A similar proposal has just been introduced in Congress by Republican Representative Carlos Curbelo.  The carbon fee is US$24/metric ton of carbon dioxide emitted, increasing with time.  The difference is that this proposal is not revenue-neutral, but uses the proceeds for highway construction, climate research and support to low income households.
 
The social psychology results described above are likely not outliers in public attitudes on climate change.  The Yale Program on Climate Change Communication (working with George Mason University‘s  Center for Climate Change Communication, and other research organizations) has been surveying American public opinion on this subject for many years.  In a report on May 8, 2018 they found:

·        “Most registered voters (73%) think global warming is happening, including 95% of liberal Democrats, 88% of moderate/conservative Democrats and 68% of liberal/moderate Republicans, but only 40% of conservative Republicans.

·        A majority of registered voters (59%) think global warming is caused mostly by human activities, including 84% of liberal Democrats, 70% of moderate/conservative Democrats, and 55% of liberal/moderate Republicans…, but only 26% of conservative Republicans.

·        A majority of registered voters (63%) are worried about global warming, including 88% of liberal Democrats, 76% of moderate/conservative Democrats, and 58% of liberal/moderate Republicans, but only 30% of conservative Republicans.”

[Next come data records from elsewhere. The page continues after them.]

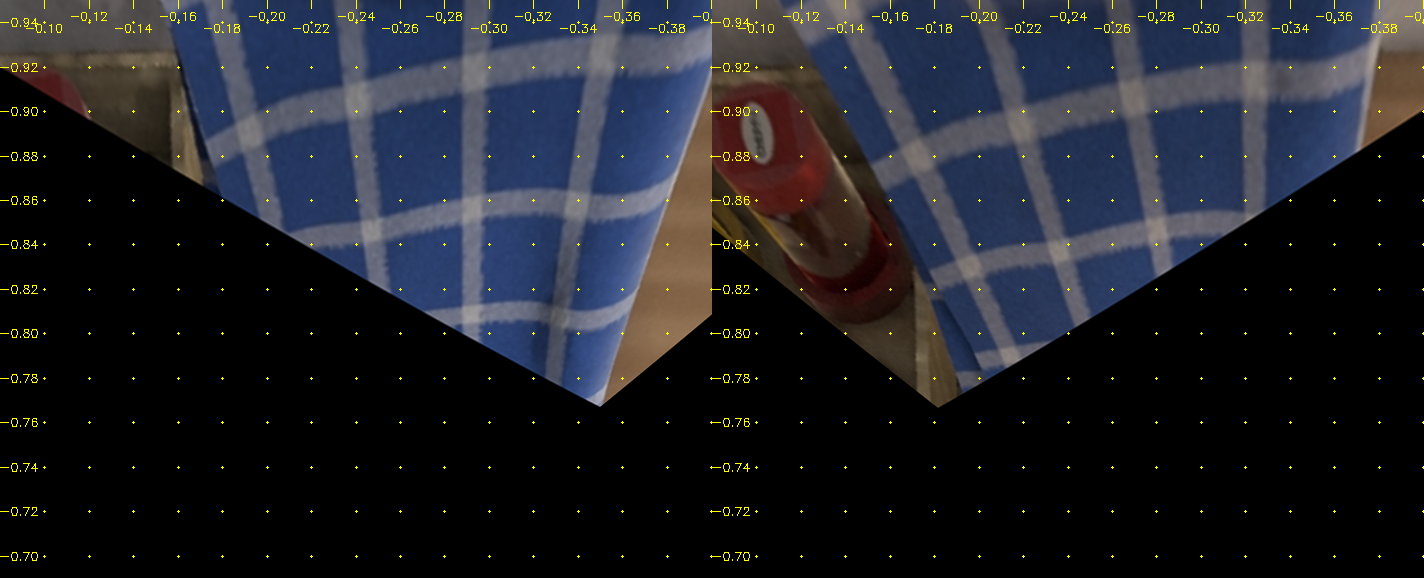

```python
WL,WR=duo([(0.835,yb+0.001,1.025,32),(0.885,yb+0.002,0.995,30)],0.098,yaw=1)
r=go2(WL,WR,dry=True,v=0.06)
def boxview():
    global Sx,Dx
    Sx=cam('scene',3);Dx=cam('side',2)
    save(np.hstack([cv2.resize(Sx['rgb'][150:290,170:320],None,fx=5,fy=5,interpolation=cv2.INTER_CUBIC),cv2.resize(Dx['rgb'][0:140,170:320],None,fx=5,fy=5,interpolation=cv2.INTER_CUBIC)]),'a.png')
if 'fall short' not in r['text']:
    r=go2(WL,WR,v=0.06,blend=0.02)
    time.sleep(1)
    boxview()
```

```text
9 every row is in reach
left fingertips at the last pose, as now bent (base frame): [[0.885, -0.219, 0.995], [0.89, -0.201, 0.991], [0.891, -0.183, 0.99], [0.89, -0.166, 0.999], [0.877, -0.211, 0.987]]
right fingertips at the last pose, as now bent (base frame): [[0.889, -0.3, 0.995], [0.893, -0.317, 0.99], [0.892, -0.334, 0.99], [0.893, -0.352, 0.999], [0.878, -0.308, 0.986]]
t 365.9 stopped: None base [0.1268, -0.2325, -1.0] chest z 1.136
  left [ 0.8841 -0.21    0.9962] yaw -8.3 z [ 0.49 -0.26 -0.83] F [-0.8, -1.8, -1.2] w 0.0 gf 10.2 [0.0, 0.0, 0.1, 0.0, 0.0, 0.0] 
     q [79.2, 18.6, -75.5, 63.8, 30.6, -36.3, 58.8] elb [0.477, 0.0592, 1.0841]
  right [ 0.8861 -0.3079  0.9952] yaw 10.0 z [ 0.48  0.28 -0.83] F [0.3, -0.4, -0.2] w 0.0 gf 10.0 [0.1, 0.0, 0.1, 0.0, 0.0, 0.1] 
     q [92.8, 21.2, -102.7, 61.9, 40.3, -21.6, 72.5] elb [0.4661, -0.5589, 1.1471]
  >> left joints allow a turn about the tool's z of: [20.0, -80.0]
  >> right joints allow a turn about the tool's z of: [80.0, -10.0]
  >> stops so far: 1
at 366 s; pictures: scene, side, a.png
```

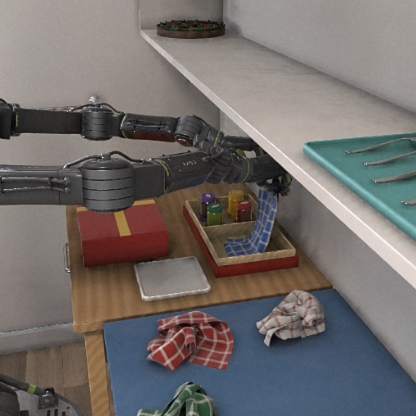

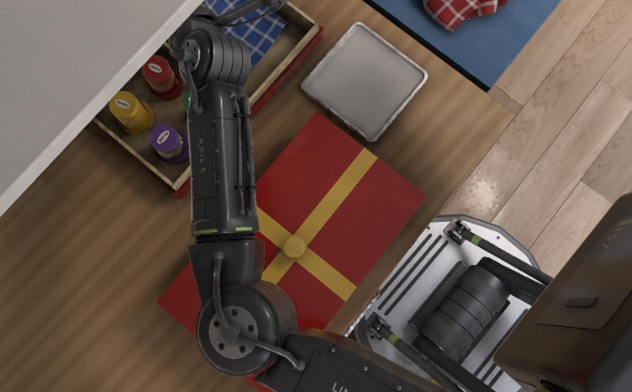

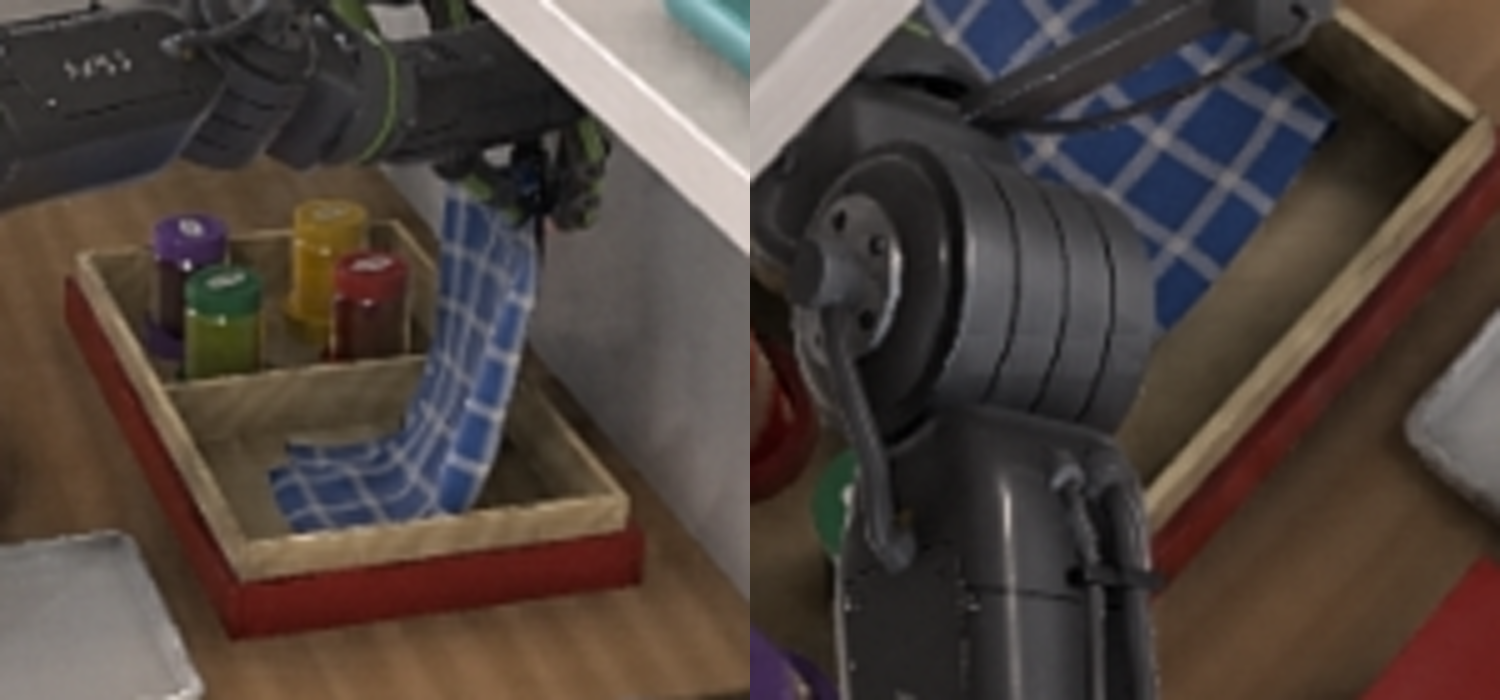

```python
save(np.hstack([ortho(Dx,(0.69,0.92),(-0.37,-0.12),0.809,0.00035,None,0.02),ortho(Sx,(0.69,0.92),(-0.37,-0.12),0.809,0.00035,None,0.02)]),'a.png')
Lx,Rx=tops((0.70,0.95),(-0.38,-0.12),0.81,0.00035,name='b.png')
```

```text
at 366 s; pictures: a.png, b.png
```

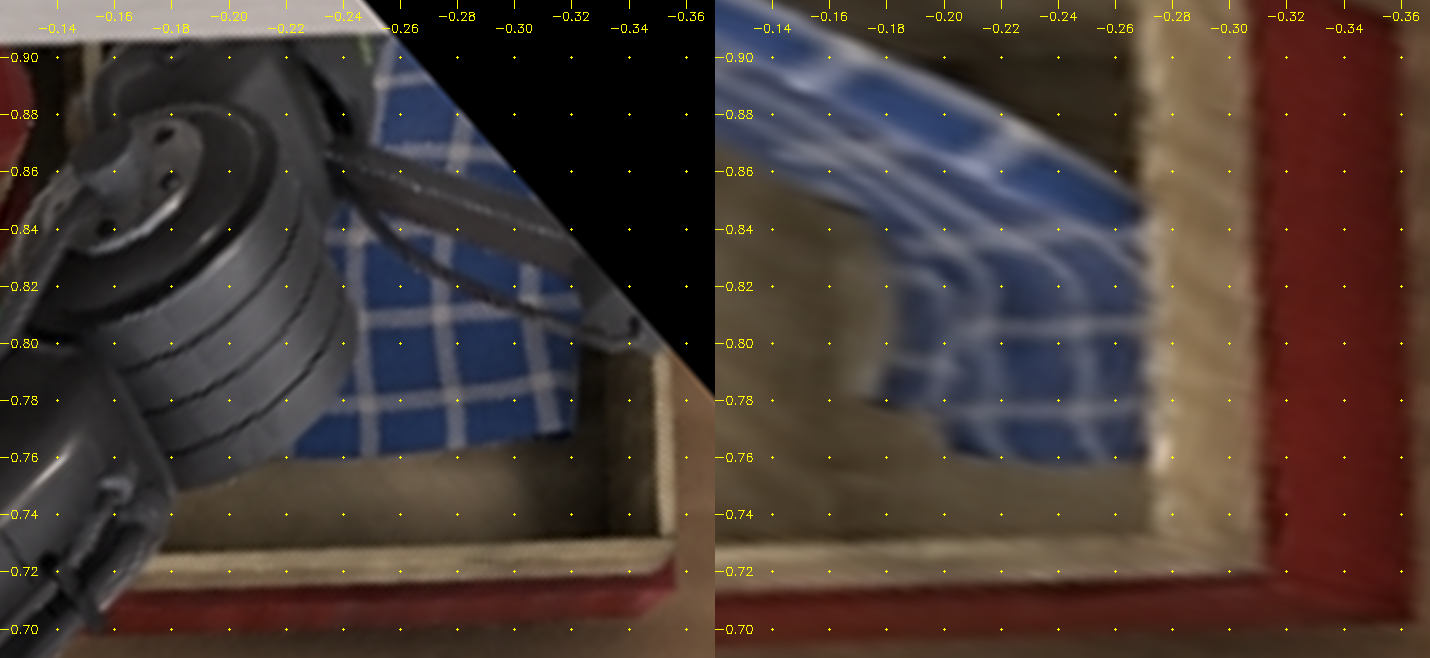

·        Most registered voters support policies that would reduce use of fossil fuels and promote investing in renewable energy to replace the lost conventional energy.

Conclusion
 
Tribalistic outlooks separating Republicans and Democrats concerning global warming and its effects may be resolving, in favor of collective action to address the issue.  It is indeed critical to embark on meaningful policies at the federal level as soon as possible, in order to minimize the continuing rise in the global average temperature.  Popular attitudes and Congressional approaches are coalescing to promote political action.